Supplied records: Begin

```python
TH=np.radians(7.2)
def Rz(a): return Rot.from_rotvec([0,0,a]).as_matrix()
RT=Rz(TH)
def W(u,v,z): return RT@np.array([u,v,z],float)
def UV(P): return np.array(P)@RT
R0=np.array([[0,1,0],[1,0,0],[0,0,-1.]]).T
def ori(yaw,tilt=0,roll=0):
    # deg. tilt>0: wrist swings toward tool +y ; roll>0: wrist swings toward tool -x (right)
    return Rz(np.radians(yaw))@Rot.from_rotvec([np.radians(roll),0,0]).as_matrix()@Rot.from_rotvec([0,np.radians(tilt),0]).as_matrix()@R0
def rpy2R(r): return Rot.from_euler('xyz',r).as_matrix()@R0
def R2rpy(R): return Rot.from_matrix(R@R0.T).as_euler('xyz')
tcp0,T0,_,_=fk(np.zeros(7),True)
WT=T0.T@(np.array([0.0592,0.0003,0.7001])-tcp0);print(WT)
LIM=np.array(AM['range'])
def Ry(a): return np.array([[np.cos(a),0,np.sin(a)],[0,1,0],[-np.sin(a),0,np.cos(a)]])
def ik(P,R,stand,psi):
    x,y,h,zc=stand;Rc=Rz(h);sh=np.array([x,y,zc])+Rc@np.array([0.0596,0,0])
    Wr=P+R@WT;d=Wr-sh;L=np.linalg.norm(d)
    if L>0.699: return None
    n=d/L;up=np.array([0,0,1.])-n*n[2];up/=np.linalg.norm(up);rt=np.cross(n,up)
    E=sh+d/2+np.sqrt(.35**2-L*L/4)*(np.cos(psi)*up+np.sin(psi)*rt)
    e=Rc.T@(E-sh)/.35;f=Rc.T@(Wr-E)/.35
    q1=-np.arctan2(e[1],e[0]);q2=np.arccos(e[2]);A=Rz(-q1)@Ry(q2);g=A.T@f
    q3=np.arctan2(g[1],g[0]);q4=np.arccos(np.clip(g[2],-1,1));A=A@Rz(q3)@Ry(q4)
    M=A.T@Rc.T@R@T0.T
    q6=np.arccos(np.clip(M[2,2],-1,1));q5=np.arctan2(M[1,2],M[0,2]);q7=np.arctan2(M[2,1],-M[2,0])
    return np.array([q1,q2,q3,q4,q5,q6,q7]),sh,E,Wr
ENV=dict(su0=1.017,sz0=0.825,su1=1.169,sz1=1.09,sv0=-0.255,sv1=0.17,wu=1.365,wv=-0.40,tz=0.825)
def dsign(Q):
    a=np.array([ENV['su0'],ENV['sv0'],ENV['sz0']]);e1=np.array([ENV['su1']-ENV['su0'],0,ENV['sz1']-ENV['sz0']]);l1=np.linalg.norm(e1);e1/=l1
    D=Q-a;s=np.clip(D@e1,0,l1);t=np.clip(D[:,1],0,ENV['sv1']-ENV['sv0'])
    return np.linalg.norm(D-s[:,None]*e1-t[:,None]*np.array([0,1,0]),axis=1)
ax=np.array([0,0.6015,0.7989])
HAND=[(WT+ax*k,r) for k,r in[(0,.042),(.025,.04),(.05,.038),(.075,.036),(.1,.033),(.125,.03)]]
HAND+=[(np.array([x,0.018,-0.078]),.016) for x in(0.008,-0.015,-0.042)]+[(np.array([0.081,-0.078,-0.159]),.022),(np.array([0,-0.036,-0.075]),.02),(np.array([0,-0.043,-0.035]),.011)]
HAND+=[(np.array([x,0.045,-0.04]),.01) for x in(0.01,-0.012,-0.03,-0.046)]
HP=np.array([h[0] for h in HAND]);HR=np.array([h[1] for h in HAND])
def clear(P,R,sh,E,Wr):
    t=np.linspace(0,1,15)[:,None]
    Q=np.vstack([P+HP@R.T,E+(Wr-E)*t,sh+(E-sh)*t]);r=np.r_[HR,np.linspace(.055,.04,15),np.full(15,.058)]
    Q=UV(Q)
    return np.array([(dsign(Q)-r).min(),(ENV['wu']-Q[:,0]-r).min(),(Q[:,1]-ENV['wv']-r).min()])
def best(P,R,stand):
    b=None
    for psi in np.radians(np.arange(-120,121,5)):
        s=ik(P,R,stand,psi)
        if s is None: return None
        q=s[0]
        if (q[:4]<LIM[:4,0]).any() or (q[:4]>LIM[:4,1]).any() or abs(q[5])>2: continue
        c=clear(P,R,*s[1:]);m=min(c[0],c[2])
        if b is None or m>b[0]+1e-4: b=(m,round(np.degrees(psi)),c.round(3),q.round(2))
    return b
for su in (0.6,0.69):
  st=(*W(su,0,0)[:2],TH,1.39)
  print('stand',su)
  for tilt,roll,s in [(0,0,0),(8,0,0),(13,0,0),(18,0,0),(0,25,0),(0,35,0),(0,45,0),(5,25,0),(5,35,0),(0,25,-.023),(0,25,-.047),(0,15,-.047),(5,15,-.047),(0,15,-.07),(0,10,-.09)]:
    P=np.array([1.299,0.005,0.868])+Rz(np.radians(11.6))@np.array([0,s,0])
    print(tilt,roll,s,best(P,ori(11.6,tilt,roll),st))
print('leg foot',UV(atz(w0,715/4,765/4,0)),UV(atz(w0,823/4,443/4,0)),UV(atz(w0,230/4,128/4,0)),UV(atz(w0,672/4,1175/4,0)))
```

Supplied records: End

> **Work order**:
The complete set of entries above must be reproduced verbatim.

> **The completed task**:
```python
TH=np.radians(7.2)
def Rz(a): return Rot.from_rotvec([0,0,a]).as_matrix()
RT=Rz(TH)
def W(u,v,z): return RT@np.array([u,v,z],float)
def UV(P): return np.array(P)@RT
R0=np.array([[0,1,0],[1,0,0],[0,0,-1.]]).T
def ori(yaw,tilt=0,roll=0):
    # deg. tilt>0: wrist swings toward tool +y ; roll>0: wrist swings toward tool -x (right)
    return Rz(np.radians(yaw))@Rot.from_rotvec([np.radians(roll),0,0]).as_matrix()@Rot.from_rotvec([0,np.radians(tilt),0]).as_matrix()@R0
def rpy2R(r): return Rot.from_euler('xyz',r).as_matrix()@R0
def R2rpy(R): return Rot.from_matrix(R@R0.T).as_euler('xyz')
tcp0,T0,_,_=fk(np.zeros(7),True)
WT=T0.T@(np.array([0.0592,0.0003,0.7001])-tcp0);print(WT)
LIM=np.array(AM['range'])
def Ry(a): return np.array([[np.cos(a),0,np.sin(a)],[0,1,0],[-np.sin(a),0,np.cos(a)]])
def ik(P,R,stand,psi):
    x,y,h,zc=stand;Rc=Rz(h);sh=np.array([x,y,zc])+Rc@np.array([0.0596,0,0])
    Wr=P+R@WT;d=Wr-sh;L=np.linalg.norm(d)
    if L>0.699: return None
    n=d/L;up=np.array([0,0,1.])-n*n[2];up/=np.linalg.norm(up);rt=np.cross(n,up)
    E=sh+d/2+np.sqrt(.35**2-L*L/4)*(np.cos(psi)*up+np.sin(psi)*rt)
    e=Rc.T@(E-sh)/.35;f=Rc.T@(Wr-E)/.35
    q1=-np.arctan2(e[1],e[0]);q2=np.arccos(e[2]);A=Rz(-q1)@Ry(q2);g=A.T@f
    q3=np.arctan2(g[1],g[0]);q4=np.arccos(np.clip(g[2],-1,1));A=A@Rz(q3)@Ry(q4)
    M=A.T@Rc.T@R@T0.T
    q6=np.arccos(np.clip(M[2,2],-1,1));q5=np.arctan2(M[1,2],M[0,2]);q7=np.arctan2(M[2,1],-M[2,0])
    return np.array([q1,q2,q3,q4,q5,q6,q7]),sh,E,Wr
ENV=dict(su0=1.017,sz0=0.825,su1=1.169,sz1=1.09,sv0=-0.255,sv1=0.17,wu=1.365,wv=-0.40,tz=0.825)
def dsign(Q):
    a=np.array([ENV['su0'],ENV['sv0'],ENV['sz0']]);e1=np.array([ENV['su1']-ENV['su0'],0,ENV['sz1']-ENV['sz0']]);l1=np.linalg.norm(e1);e1/=l1
    D=Q-a;s=np.clip(D@e1,0,l1);t=np.clip(D[:,1],0,ENV['sv1']-ENV['sv0'])
    return np.linalg.norm(D-s[:,None]*e1-t[:,None]*np.array([0,1,0]),axis=1)
ax=np.array([0,0.6015,0.7989])
HAND=[(WT+ax*k,r) for k,r in[(0,.042),(.025,.04),(.05,.038),(.075,.036),(.1,.033),(.125,.03)]]
HAND+=[(np.array([x,0.018,-0.078]),.016) for x in(0.008,-0.015,-0.042)]+[(np.array([0.081,-0.078,-0.159]),.022),(np.array([0,-0.036,-0.075]),.02),(np.array([0,-0.043,-0.035]),.011)]
HAND+=[(np.array([x,0.045,-0.04]),.01) for x in(0.01,-0.012,-0.03,-0.046)]
HP=np.array([h[0] for h in HAND]);HR=np.array([h[1] for h in HAND])
def clear(P,R,sh,E,Wr):
    t=np.linspace(0,1,15)[:,None]
    Q=np.vstack([P+HP@R.T,E+(Wr-E)*t,sh+(E-sh)*t]);r=np.r_[HR,np.linspace(.055,.04,15),np.full(15,.058)]
    Q=UV(Q)
    return np.array([(dsign(Q)-r).min(),(ENV['wu']-Q[:,0]-r).min(),(Q[:,1]-ENV['wv']-r).min()])
def best(P,R,stand):
    b=None
    for psi in np.radians(np.arange(-120,121,5)):
        s=ik(P,R,stand,psi)
        if s is None: return None
        q=s[0]
        if (q[:4]<LIM[:4,0]).any() or (q[:4]>LIM[:4,1]).any() or abs(q[5])>2: continue
        c=clear(P,R,*s[1:]);m=min(c[0],c[2])
        if b is None or m>b[0]+1e-4: b=(m,round(np.degrees(psi)),c.round(3),q.round(2))
    return b
for su in (0.6,0.69):
  st=(*W(su,0,0)[:2],TH,1.39)
  print('stand',su)
  for tilt,roll,s in [(0,0,0),(8,0,0),(13,0,0),(18,0,0),(0,25,0),(0,35,0),(0,45,0),(5,25,0),(5,35,0),(0,25,-.023),(0,25,-.047),(0,15,-.047),(5,15,-.047),(0,15,-.07),(0,10,-.09)]:
    P=np.array([1.299,0.005,0.868])+Rz(np.radians(11.6))@np.array([0,s,0])
    print(tilt,roll,s,best(P,ori(11.6,tilt,roll),st))
print('leg foot',UV(atz(w0,715/4,765/4,0)),UV(atz(w0,823/4,443/4,0)),UV(atz(w0,230/4,128/4,0)),UV(atz(w0,672/4,1175/4,0)))
```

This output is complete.